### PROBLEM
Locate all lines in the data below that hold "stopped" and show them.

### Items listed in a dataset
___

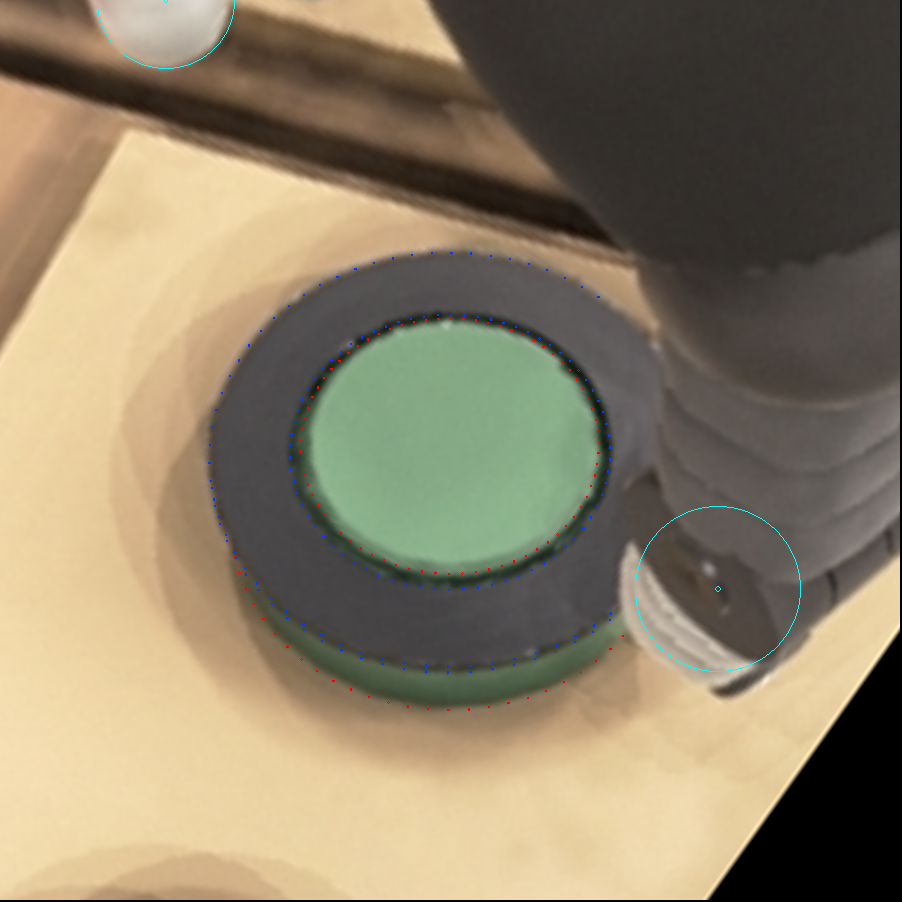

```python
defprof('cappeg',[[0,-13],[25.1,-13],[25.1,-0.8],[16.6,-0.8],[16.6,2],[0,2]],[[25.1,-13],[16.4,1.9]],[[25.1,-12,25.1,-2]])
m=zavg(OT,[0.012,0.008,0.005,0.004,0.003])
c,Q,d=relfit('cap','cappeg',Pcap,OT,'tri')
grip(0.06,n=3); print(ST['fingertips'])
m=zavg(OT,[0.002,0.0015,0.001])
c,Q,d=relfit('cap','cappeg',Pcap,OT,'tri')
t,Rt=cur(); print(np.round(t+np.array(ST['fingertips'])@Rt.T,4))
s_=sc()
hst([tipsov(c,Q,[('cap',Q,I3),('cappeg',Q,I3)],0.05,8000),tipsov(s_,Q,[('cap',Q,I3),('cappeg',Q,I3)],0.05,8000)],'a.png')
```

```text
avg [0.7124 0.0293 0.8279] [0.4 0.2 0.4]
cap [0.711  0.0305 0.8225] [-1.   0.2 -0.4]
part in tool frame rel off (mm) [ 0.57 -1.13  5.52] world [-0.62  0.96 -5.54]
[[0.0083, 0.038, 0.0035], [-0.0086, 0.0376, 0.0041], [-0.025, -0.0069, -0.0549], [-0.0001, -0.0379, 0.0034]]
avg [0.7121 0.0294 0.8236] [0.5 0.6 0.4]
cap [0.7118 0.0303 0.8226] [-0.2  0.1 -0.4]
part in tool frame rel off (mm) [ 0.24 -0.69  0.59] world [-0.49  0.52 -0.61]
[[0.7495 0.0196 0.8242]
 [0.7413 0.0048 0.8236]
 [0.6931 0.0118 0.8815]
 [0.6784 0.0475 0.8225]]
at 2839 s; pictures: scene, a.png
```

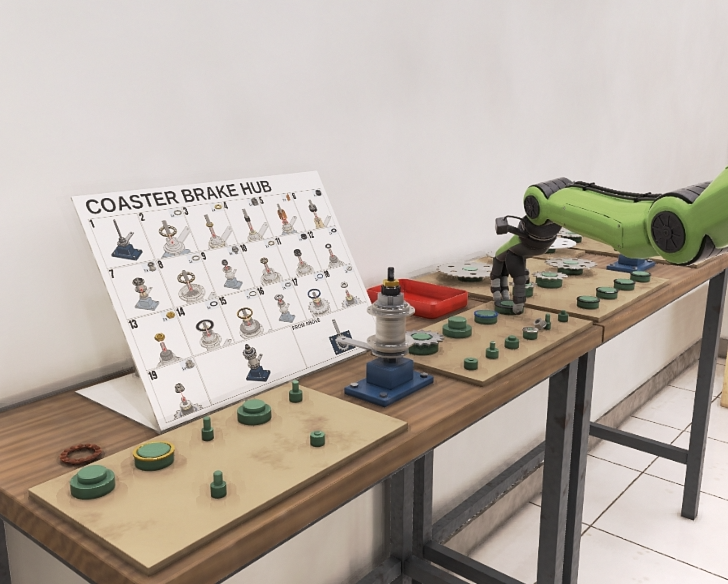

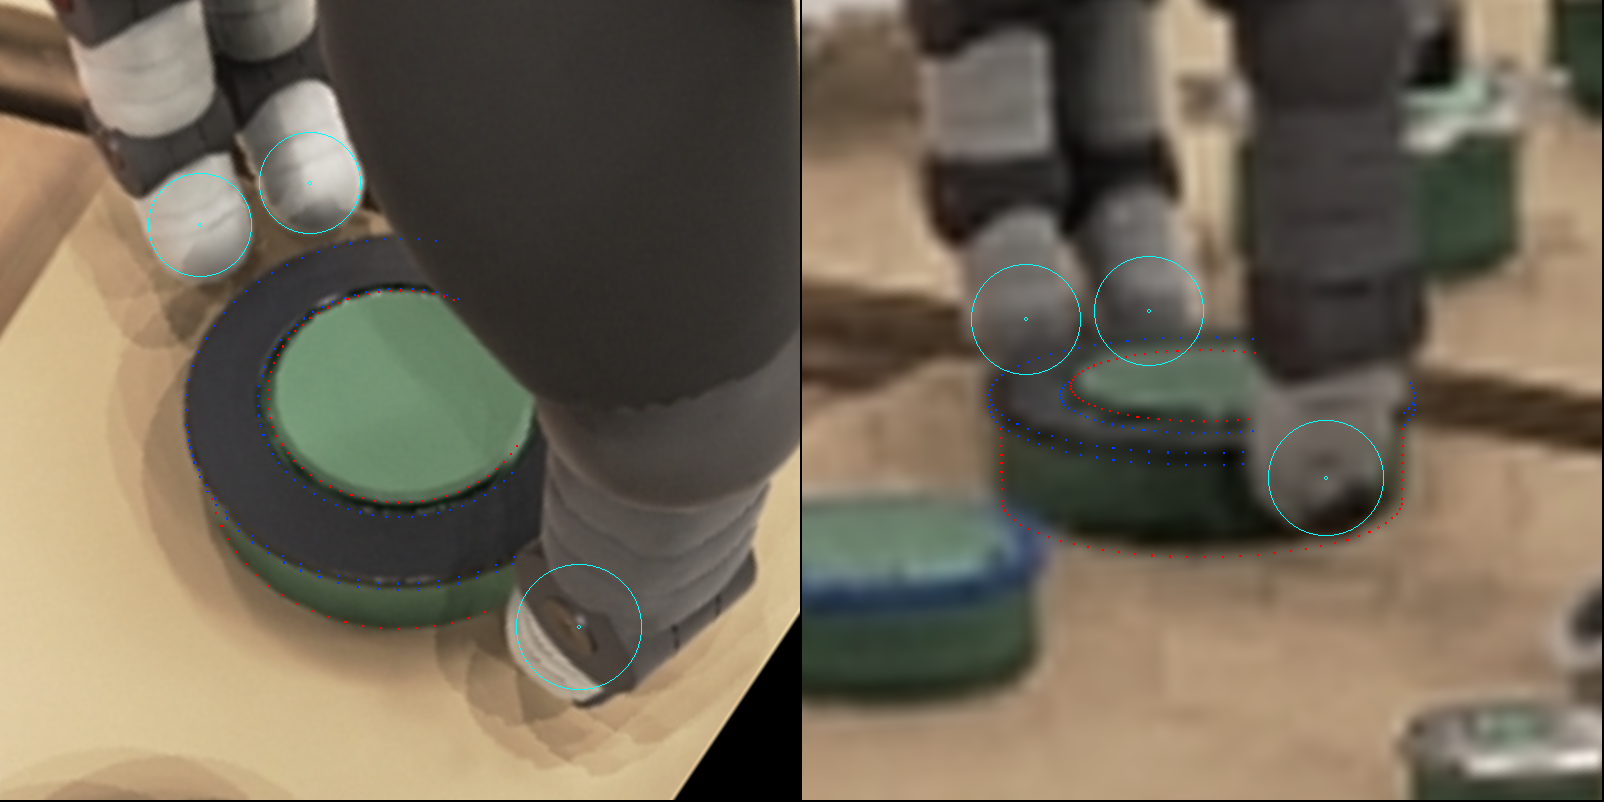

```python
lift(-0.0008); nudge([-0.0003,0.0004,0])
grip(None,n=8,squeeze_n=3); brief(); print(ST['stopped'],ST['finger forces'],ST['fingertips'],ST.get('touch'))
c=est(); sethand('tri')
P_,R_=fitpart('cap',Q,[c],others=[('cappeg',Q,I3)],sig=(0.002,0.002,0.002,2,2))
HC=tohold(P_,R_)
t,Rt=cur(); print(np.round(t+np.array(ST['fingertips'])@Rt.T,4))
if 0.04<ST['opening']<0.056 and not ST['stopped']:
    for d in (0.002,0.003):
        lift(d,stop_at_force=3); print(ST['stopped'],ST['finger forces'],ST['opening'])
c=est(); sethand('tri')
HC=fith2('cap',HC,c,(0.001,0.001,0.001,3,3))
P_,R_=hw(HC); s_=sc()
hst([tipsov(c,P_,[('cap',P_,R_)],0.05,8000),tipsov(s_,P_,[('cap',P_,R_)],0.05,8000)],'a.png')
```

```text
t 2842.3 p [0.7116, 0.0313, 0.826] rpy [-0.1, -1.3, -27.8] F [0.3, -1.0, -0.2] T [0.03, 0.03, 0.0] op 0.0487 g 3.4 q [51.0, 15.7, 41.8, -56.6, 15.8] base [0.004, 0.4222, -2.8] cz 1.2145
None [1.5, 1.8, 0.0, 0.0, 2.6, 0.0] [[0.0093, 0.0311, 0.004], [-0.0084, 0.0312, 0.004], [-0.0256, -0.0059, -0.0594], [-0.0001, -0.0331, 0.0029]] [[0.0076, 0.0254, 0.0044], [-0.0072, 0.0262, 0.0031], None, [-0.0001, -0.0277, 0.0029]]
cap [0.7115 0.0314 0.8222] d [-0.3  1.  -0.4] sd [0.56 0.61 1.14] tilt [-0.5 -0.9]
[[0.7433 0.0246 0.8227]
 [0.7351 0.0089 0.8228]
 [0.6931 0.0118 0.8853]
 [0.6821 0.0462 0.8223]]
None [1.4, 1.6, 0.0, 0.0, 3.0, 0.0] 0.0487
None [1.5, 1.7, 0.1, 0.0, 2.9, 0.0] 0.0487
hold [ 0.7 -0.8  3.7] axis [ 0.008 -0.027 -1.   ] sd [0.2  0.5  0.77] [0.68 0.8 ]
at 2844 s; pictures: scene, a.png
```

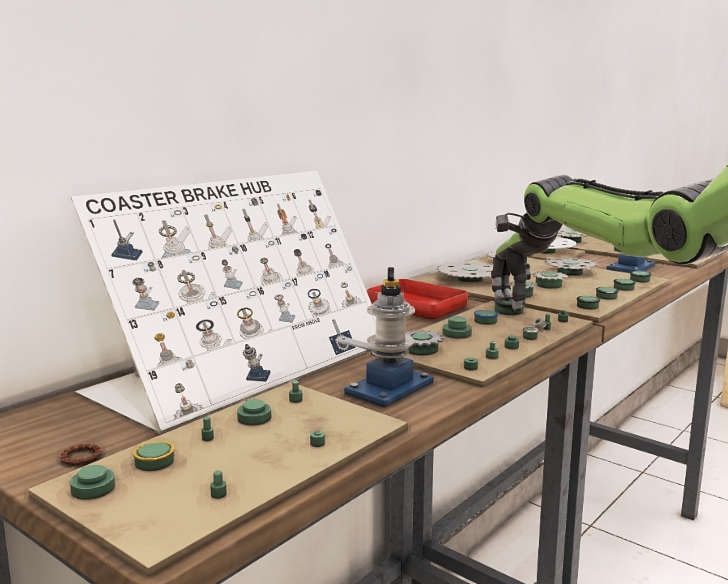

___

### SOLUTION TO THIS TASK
grip(None,n=8,squeeze_n=3); brief(); print(ST['stopped'],ST['finger forces'],ST['fingertips'],ST.get('touch'))
if 0.04<ST['opening']<0.056 and not ST['stopped']:
        lift(d,stop_at_force=3); print(ST['stopped'],ST['finger forces'],ST['opening'])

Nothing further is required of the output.